Ocean Environment Monitoring

The oceans play an enormously important role in global climate change in terms of energy and water cycle, including atmospheric circulation. It is also pointed out that the global warming significantly affects the ocean environment changes. Since the oceans cover some 70% of the Earth’s surface, they deeply connect to our lives through fishing industry, marine transport, and/or marine resource management. Therefore, ocean observations by satellites are widely used not only in climate change researches but also in other fields, including meteorology and fishery. EORC utilizes satellite data from both microwave radiometers, which can observe the ocean surface even through clouds, and infrared radiometers, which can observe even the coastal area with fine spatial resolution, to produce and distribute information related to ocean environment, including sea surface temperature (SST) and wind speeds.


▲SST anomalies from climatology at during El Niño (upper: 5-day averaged SST from Nov. 16 to 20, 2015 observed by GCOM-W/AMSR2) and La Niña (lower: same as upper but in 2007 observed by Aqua/AMSR-E). Since microwave radiometers are able to observe status of ocean surface through clouds, it is suitable for frequent monitoring of the ocean environment over broad areas.


Sea Ice Monitoring

Sea ice covering the North and South Poles provides a useful index for measuring the pace of global warming. In the Arctic Ocean, the sea ice cover has shrunk in recent years. This trend reduces the time and cost required to transport goods by ship, raising the attraction of the Arctic as a shipping channel. EORC uses microwave sensors (GCOM-W), which are little affected by differences in weather, and optical sensors (GCOM-C), which offer powerful resolution, to provide frequent monitoring of the polar sea ice covers. This figure is an image of the Arctic Ocean on September 21, 2018, as observed by GCOM-W. We can see that the shrinking trend in the sea ice until about 2012 has slowed in recent years. Also, the synthetic-aperture radar (SAR) mounted on the ALOS Series satellites can observe the extent of sea ice to a resolution within several meters to 100m. EORC will continue to monitor the sea ice from both a scientific and a practical perspective.

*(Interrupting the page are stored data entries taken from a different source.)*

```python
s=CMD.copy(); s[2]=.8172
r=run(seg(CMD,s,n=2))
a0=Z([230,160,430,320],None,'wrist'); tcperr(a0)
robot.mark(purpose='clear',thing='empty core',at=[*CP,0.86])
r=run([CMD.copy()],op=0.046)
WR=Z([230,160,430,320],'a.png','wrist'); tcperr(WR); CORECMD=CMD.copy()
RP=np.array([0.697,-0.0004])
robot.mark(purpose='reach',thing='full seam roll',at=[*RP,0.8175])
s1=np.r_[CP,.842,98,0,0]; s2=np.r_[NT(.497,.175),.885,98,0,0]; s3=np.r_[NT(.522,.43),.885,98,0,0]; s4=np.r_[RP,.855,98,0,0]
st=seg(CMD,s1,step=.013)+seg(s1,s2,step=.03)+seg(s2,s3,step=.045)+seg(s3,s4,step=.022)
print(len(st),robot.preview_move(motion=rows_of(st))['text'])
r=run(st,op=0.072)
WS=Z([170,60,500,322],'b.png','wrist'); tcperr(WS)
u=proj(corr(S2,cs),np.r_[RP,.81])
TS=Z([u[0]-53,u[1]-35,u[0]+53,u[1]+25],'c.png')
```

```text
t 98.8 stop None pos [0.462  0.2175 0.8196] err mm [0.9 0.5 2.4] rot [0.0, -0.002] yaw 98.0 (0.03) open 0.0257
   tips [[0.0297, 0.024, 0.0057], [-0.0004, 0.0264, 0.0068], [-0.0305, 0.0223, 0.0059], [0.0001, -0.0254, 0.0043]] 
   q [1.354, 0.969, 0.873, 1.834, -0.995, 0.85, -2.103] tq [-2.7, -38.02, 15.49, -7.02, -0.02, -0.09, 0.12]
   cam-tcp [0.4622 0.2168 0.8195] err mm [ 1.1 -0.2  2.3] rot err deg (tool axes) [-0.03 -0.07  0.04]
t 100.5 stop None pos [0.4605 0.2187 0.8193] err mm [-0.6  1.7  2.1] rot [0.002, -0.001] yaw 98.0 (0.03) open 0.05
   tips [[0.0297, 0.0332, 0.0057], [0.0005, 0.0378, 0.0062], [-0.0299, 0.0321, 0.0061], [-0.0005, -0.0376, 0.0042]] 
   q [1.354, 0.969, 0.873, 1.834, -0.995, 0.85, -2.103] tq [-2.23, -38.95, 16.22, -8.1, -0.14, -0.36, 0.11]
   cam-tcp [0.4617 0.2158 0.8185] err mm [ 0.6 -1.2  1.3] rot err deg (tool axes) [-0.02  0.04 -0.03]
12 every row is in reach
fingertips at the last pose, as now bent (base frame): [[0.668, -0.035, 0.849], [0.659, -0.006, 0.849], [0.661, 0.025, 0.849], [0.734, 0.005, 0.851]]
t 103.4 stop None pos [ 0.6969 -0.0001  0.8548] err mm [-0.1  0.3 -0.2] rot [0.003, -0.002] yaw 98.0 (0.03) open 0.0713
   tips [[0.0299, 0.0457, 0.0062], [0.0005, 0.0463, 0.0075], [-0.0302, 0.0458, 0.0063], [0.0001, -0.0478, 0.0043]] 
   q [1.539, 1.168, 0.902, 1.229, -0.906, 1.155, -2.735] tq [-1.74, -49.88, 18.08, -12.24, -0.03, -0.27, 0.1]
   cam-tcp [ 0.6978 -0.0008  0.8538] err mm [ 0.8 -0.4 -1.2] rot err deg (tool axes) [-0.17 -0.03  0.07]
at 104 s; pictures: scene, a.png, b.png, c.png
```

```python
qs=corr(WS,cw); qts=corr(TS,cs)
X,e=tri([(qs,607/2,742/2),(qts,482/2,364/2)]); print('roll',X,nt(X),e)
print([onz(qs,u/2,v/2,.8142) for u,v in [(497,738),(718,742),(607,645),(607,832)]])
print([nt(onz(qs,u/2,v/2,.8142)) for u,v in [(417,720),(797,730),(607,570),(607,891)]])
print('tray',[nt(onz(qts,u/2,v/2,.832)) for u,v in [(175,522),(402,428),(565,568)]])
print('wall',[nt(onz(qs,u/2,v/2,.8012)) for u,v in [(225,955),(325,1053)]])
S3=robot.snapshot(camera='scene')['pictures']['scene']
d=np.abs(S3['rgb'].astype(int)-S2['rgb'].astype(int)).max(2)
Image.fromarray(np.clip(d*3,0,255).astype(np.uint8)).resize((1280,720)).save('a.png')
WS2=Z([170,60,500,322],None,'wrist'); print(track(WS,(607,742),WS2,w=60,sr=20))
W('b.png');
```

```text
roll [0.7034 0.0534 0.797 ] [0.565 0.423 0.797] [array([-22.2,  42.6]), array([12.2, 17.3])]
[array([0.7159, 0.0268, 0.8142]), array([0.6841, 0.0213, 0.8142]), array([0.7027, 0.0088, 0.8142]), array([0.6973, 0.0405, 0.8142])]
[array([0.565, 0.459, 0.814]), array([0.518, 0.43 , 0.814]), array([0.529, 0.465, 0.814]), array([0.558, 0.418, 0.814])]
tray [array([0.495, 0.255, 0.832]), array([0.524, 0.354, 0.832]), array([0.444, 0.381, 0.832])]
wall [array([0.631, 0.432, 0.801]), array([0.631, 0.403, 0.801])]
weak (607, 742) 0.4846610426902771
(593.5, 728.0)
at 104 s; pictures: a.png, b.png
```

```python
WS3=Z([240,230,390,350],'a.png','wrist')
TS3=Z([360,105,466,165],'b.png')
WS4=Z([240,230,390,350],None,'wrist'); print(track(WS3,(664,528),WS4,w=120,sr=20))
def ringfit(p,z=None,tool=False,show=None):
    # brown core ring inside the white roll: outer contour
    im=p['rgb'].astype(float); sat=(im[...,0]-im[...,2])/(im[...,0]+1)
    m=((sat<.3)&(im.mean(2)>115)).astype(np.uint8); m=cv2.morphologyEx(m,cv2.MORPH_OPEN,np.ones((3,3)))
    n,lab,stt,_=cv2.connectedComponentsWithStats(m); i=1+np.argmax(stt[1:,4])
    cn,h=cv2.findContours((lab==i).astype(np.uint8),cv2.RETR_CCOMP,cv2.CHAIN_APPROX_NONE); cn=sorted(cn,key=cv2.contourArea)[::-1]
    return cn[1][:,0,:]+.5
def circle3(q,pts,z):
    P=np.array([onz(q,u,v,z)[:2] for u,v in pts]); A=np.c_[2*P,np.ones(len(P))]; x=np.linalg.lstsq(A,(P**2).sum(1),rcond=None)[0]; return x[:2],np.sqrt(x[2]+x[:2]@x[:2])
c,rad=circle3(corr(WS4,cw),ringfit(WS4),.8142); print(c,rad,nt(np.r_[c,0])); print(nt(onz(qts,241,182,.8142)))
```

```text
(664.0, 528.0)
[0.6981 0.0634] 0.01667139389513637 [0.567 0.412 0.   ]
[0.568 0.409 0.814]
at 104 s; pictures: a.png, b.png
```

▲Image of the Arctic sea ice on September 21, 2018 based on observation data from GCOM-W


Ocean-Color Monitoring

Sea color is a useful indicator of conditions at the ocean surface. The color of the sea can vary by the type and quantity of photosynthetic pigments such as chlorophyll a, a component of marine phytoplankton. Along the coasts, sea color varies according to the quantity of suspended solids supplied from the land, such as organic matter and soil. By observing the ocean’s color from satellites, researchers can discern the distribution of phytoplankton worldwide and the ways in which it is changing, or the flow of matter from the coasts into the ocean.Phytoplankton plays a role in carbon fixing through photosynthesis and as a primary producer in the ocean ecosystem. Researchers expect to find applications for phytoplankton in observing how climate change transforms ocean ecosystems, determining the on distribution of fisheries and predicting changes in that distribution, among others.


▲Image of chlorophyll a density around Japan as observed by Shikisai on April 16, 2019. Values can be found in the scale at right. Phytoplankton propagation (the spring bloom) can be seen occurring from the coasts of Hokkaido to the seas around Tohoku (northeastern Honshu).